Anfragen von Healthcheck- und Monitoring-Clients (node, curl, wget, …)
werden anhand des User-Agents aus dem Navigationslog gefiltert und /health
läuft gar nicht erst durch src/proxy.ts.
Herunterfahren
SIGTERM und SIGINT schließen den HTTP-Server, danach das SQLite-Handle, und
beenden den Prozess mit Code 0. Kommt der Server binnen 15 Sekunden nicht
herunter, beendet sich der Prozess trotzdem. Vorher wurde das Signal nur
geloggt: jeder docker stop lief in die Grace Period und endete mit SIGKILL,
möglicherweise mitten in einem Schreibvorgang. stop_grace_period steht in
beiden Compose-Dateien auf 20 s und liegt damit über dem internen Timeout.
Offene Punkte für einen vollwertigen Produktionsbetrieb
Umgesetzt:
- reproduzierbares Produktionsimage und Next.js-Produktionsstart
- kontrollierter Migrationsschritt vor dem API-Start
- strukturierte Logs mit Rotation, Healthchecks, Speicherlimits
- definiertes Herunterfahren
Weiterhin offen:
- TLS-Termination und Reverse Proxy
- Authentifizierung, Autorisierung und Benutzer-/Rollenmodell
- definierte Secrets- und Konfigurationsverwaltung
- Alarmierung auf Basis der Healthchecks
- getestete Backup-, Restore- und Rollback-Prozeduren
- Entscheidung, ob SQLite für einen einzelnen Prozess genügt oder PostgreSQL für Mehrbenutzerbetrieb erforderlich ist
Solange Authentifizierung fehlt, gehört der Stack ausschließlich in ein vertrauenswürdiges Netz oder hinter einen authentifizierenden Reverse Proxy.
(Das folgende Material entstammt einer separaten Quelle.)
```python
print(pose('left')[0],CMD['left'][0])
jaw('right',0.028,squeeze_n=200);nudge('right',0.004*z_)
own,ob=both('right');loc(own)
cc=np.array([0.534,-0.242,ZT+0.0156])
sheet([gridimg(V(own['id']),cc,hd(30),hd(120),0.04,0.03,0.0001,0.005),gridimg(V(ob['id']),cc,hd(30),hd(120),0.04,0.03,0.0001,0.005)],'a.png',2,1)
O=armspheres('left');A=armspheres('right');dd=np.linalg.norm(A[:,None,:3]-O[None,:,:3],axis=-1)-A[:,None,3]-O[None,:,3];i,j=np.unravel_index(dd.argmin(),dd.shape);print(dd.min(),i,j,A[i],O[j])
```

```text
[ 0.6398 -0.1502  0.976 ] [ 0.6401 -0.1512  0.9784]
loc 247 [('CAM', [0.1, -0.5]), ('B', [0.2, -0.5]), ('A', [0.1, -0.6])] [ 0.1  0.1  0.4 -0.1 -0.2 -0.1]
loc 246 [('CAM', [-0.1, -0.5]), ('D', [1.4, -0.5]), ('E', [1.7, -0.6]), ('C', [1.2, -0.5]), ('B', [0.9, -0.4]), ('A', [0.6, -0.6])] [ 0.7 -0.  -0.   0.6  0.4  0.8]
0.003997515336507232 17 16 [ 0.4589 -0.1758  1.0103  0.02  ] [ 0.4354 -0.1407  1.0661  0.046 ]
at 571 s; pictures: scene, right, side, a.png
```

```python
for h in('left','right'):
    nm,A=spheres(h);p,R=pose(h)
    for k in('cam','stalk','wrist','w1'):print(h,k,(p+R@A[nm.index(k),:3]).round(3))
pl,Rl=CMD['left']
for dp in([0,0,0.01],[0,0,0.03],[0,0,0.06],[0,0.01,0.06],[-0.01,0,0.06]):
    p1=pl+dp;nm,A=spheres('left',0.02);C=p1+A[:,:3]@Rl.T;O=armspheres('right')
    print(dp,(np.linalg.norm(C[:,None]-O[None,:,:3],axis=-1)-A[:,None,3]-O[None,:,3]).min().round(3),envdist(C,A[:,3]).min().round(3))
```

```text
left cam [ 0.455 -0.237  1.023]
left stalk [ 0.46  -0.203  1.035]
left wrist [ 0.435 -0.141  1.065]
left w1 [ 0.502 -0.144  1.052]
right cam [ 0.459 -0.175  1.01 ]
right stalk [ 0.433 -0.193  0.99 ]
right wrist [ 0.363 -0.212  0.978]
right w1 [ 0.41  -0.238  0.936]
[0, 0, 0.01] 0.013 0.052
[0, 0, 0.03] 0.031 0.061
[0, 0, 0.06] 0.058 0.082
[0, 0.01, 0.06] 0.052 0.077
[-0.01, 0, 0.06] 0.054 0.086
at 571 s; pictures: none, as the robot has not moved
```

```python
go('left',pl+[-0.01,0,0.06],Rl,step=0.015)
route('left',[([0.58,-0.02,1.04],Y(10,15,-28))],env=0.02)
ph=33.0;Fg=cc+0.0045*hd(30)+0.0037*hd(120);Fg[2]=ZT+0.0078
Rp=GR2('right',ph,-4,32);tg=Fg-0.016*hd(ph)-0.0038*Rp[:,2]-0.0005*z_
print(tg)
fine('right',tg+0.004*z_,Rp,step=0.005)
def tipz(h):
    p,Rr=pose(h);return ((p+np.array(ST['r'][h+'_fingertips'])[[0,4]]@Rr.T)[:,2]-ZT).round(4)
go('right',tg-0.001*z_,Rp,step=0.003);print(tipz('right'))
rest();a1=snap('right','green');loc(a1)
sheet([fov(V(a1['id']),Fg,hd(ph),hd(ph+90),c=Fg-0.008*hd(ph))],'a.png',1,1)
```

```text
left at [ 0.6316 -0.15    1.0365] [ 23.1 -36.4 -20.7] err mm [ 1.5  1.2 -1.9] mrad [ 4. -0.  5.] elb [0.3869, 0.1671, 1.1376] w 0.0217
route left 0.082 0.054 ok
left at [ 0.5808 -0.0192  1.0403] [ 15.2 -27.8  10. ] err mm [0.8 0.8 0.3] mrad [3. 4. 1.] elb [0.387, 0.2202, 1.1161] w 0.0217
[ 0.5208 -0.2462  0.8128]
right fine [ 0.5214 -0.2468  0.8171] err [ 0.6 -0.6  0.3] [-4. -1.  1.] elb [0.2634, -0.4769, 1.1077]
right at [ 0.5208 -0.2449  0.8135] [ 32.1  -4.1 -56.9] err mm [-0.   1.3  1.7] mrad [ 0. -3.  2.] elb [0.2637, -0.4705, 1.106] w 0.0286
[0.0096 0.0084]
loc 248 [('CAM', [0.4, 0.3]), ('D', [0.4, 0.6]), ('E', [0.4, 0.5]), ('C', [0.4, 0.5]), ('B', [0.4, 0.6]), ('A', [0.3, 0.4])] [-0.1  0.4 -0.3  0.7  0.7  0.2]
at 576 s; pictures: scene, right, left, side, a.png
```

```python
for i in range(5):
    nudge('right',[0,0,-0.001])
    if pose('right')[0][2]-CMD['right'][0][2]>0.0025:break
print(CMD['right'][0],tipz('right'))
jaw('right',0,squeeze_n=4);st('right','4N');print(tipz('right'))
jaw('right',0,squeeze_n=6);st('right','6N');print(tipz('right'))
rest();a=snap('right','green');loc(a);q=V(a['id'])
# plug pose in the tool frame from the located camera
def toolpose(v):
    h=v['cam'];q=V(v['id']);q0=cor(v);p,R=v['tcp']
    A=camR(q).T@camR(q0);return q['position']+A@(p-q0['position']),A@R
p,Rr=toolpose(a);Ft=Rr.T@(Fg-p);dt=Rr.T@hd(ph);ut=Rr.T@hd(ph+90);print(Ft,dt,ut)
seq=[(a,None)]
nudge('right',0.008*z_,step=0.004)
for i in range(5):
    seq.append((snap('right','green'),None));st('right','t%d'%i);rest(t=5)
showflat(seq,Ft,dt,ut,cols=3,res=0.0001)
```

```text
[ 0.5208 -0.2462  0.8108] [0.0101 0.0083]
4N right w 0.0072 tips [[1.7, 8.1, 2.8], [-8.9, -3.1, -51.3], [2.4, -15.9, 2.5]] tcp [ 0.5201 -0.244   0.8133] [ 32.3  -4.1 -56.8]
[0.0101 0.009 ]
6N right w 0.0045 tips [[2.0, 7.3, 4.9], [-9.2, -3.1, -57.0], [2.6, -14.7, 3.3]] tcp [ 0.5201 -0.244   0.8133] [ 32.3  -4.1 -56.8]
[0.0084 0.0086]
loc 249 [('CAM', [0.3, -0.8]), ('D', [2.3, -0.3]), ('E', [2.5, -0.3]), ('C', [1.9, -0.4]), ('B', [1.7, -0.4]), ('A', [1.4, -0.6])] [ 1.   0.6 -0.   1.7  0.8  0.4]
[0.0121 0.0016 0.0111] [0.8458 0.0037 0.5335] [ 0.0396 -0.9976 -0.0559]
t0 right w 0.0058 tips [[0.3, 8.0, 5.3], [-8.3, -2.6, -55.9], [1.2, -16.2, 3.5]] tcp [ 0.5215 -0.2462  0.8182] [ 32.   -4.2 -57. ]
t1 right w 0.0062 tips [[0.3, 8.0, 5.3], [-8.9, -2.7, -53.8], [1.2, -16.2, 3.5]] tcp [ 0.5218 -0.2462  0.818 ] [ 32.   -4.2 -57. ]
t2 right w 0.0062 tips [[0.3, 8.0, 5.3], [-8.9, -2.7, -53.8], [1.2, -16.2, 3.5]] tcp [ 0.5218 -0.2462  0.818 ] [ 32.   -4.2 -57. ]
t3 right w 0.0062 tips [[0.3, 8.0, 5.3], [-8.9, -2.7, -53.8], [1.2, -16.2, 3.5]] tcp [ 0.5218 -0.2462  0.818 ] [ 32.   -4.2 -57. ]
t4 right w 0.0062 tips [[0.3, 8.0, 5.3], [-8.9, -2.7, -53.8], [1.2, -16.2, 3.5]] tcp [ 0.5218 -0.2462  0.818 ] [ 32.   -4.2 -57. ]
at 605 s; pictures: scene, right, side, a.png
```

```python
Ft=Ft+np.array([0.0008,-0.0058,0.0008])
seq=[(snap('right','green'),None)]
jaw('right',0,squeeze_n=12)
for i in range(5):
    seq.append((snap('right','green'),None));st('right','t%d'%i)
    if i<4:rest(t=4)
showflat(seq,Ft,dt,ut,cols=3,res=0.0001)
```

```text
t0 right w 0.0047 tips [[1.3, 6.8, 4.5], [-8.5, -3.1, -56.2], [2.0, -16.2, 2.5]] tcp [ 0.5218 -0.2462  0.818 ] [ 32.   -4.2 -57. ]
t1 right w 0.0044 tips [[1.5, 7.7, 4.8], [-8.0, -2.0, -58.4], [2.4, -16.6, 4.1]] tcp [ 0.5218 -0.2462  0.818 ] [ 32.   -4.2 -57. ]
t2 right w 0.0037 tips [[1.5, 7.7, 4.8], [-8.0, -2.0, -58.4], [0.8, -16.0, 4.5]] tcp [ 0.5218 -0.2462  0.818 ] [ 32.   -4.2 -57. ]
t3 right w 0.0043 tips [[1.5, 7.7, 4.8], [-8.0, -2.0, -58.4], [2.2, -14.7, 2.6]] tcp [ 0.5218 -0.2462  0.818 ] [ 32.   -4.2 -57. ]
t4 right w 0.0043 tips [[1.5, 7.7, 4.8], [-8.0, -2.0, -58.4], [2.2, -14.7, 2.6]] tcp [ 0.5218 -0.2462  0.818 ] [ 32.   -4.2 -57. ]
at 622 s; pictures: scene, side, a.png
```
Backup und Wiederherstellung
npm run db:backup erzeugt unter data/backups/ ein konsistentes SQLite-Backup,
öffnet es unabhängig und prüft Integrität sowie Fremdschlüssel. Diese
Dateisicherungen sind von zukünftigen logischen Projektversionen getrennt.
Eine produktive Restore-Anweisung wird erst zusammen mit einem unterstützten Produktionsbetrieb veröffentlicht. Lokale Wiederherstellung darf nur bei gestoppter API, gegen eine separate Datei und nach erneuter Integritätsprüfung erfolgen.